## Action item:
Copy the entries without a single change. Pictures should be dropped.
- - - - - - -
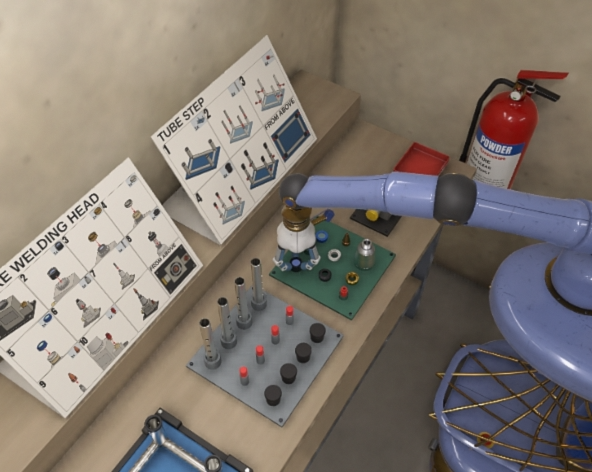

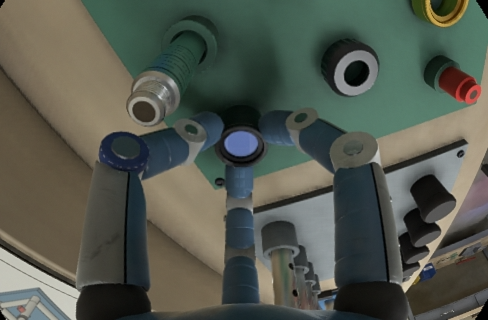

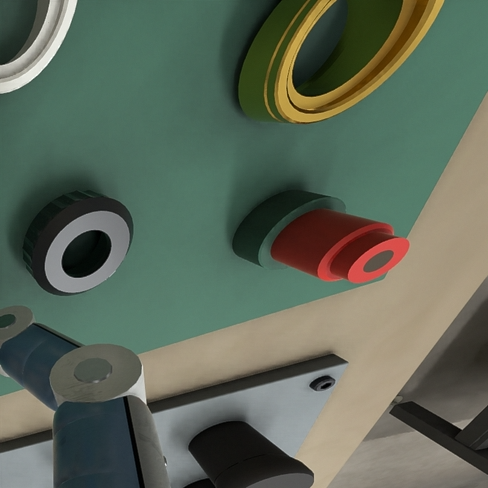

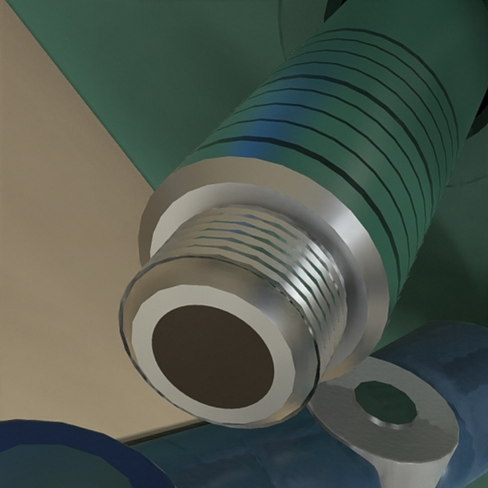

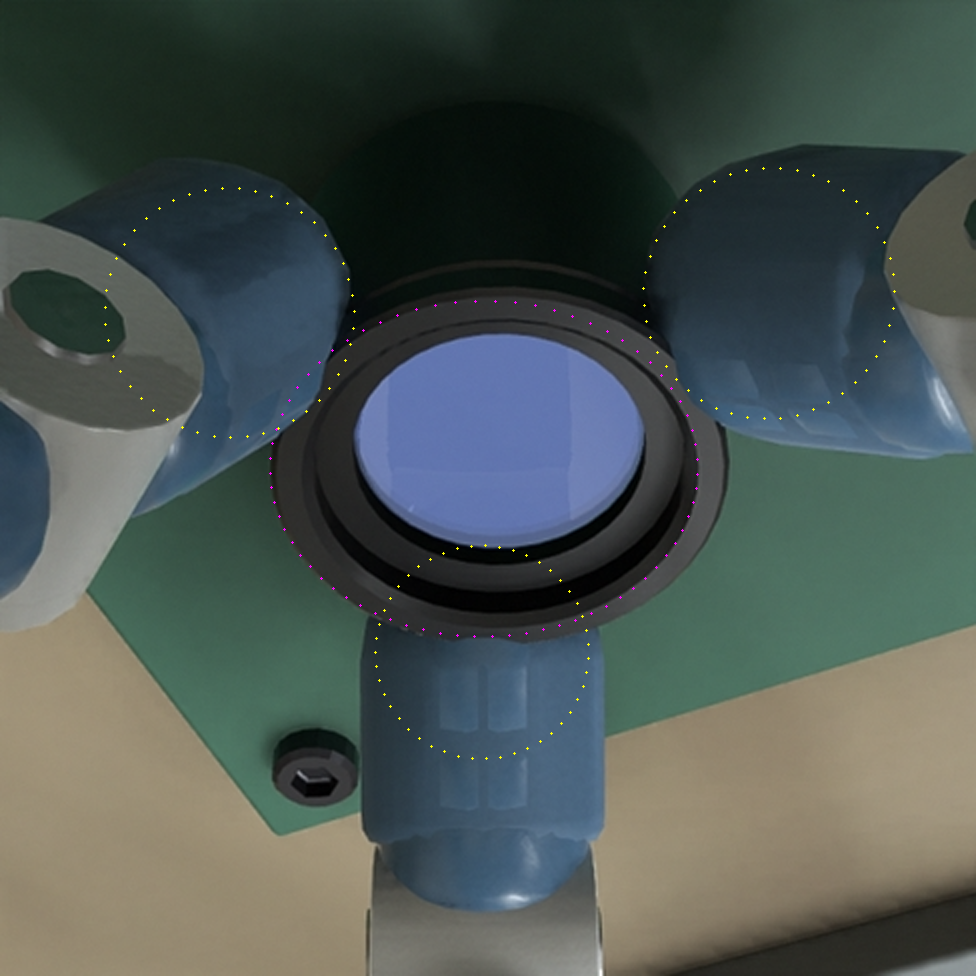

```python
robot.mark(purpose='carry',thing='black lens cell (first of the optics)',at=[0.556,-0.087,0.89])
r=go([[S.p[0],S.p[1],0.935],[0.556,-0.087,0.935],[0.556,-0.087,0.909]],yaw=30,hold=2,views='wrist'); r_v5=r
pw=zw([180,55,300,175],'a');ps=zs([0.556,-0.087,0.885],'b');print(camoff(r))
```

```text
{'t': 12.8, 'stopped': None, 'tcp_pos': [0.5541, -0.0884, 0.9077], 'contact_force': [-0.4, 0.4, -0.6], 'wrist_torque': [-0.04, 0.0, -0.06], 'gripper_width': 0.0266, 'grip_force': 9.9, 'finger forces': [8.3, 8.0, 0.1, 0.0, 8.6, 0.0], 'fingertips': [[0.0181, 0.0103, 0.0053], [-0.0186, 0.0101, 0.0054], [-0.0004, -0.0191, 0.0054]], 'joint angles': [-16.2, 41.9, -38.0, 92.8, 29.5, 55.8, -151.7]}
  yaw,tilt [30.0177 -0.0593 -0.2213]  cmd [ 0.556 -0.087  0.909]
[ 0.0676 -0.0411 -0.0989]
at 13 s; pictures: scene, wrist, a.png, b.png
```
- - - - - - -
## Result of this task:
```python
robot.mark(purpose='carry',thing='black lens cell (first of the optics)',at=[0.556,-0.087,0.89])
r=go([[S.p[0],S.p[1],0.935],[0.556,-0.087,0.935],[0.556,-0.087,0.909]],yaw=30,hold=2,views='wrist'); r_v5=r
pw=zw([180,55,300,175],'a');ps=zs([0.556,-0.087,0.885],'b');print(camoff(r))
```

```text
{'t': 12.8, 'stopped': None, 'tcp_pos': [0.5541, -0.0884, 0.9077], 'contact_force': [-0.4, 0.4, -0.6], 'wrist_torque': [-0.04, 0.0, -0.06], 'gripper_width': 0.0266, 'grip_force': 9.9, 'finger forces': [8.3, 8.0, 0.1, 0.0, 8.6, 0.0], 'fingertips': [[0.0181, 0.0103, 0.0053], [-0.0186, 0.0101, 0.0054], [-0.0004, -0.0191, 0.0054]], 'joint angles': [-16.2, 41.9, -38.0, 92.8, 29.5, 55.8, -151.7]}
  yaw,tilt [30.0177 -0.0593 -0.2213]  cmd [ 0.556 -0.087  0.909]
[ 0.0676 -0.0411 -0.0989]
at 13 s; pictures: scene, wrist, a.png, b.png
```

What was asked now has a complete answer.